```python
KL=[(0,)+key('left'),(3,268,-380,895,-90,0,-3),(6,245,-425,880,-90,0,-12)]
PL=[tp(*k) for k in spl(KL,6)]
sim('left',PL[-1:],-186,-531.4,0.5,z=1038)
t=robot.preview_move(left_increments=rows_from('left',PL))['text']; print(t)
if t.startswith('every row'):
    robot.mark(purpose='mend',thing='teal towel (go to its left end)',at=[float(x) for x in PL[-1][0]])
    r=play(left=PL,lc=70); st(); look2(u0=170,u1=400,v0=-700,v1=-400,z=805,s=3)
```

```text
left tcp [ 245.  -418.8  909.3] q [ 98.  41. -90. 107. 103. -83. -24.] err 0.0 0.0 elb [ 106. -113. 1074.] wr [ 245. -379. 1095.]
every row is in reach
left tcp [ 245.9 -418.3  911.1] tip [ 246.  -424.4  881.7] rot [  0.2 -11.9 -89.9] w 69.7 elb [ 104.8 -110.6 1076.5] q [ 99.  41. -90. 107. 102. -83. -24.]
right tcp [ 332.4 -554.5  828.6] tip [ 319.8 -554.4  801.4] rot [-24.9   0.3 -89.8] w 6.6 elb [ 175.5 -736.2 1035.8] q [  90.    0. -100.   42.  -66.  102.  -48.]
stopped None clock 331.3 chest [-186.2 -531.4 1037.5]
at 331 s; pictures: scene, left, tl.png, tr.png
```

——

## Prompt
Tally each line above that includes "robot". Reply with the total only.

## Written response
2